Russian adjectives come in two forms: full and short. Compare красный / красен, страшный / страшен, подлый / подл.
The full form is actually the short form with addition of the old Slavic 3-rd person pronouns *jь, *ja which most probably served as a definite article, like -ът, -та in modern Bulgarian.
So actually, we speak about two pairs of pronominal adjectives here: как / какой and каков / каковой.
The two pairs were pretty synonymous in CS but in modern Russian, the first word (как) has lost its adjectival meaning, and the fourth (каковой) has lost interrogative aspect. So the modern language only pairs the words какой / каков as interrogative pronominal adjectives.
What we need to know from all this is that it's the full and the short form of the same interrogative pronominal adjective.
Now, to the usage differences. Russian does not use the short form as heavily as other Slavic languages do, and in neutral speech its usage is limited to stressing rhematic role of the subject.

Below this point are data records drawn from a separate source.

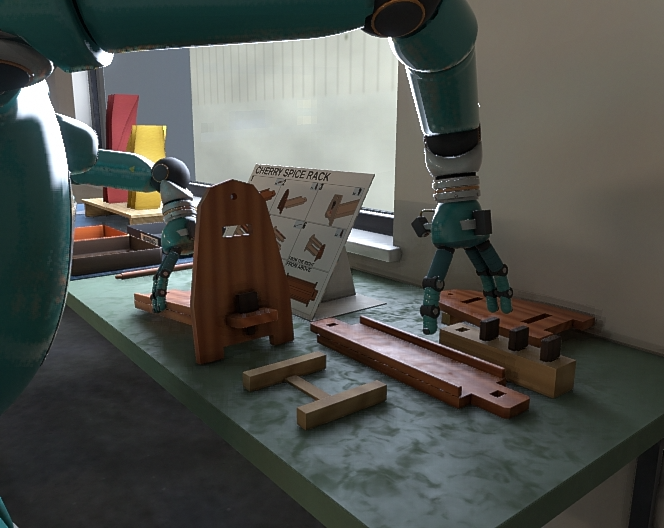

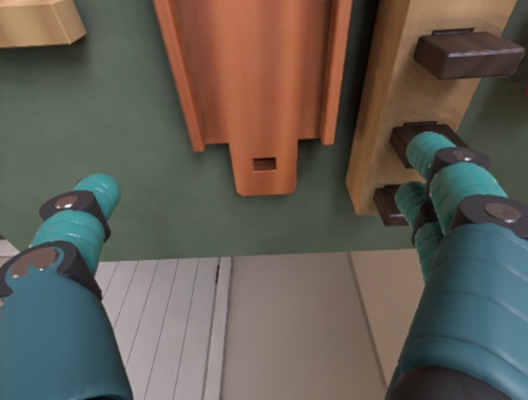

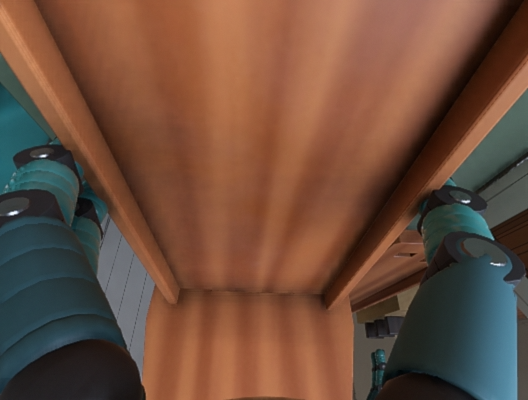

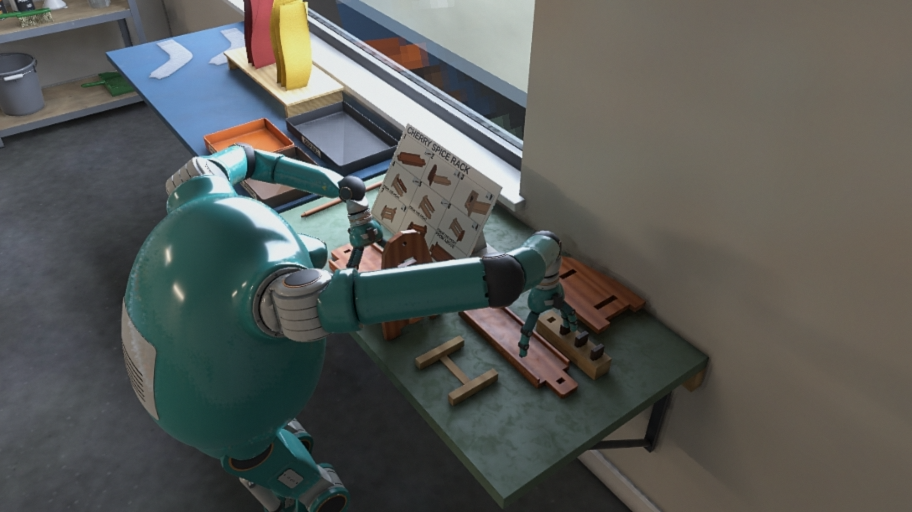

Compare: это белый дом (this is a white house) // этот дом бел (as for this house, it is white).
The first sentence (это белый дом) does not necessarily imply that we know the topic of the sentence beforehand, and can be a first sentence in a conversation. Белый may define the topic here as well.
The second sentence (этот дом бел) implies that the house is already the topic, and бел here is strongly rhematic.
The short form may imply firmness of the statement (дом не чёрен, он бел // the house is not black, it is white), suprise (почему тарелка пуста) and the similar aspects (when the rhematic role of the adjective is important).
One more example is F. Scott Fitzgerald's novel "Tender Is the Night", whose title is translated into Russian as Ночь нежна (not Нежная ночь). As you can see from the English original, "tender" is clearly the comment in this sentence and the short form is the right form to convey this meaning.
Note that in neutral language, the short form is rarely used in sentences with an explicit verb: горит белый дом but not **горит бел дом. The latter form may still be used in poetic language but it would be considered a slavonicism. What constitutes the rheme here is that the house is burning, not it's being white.
So answering you question: какой and каков are interrogative pronominal adjectives in full and short forms, appropriately, which require an adjectival answer in respective form.
For the following sentence:
Какова вероятность, что …
a grammatically acceptable answer would be:
Вероятность мала.
or
Вероятность велика.
which implies that we know the topic of the question (probability) and the answer we need to give would just add the comment (how high is the probability).
This is exactly when the short form is used.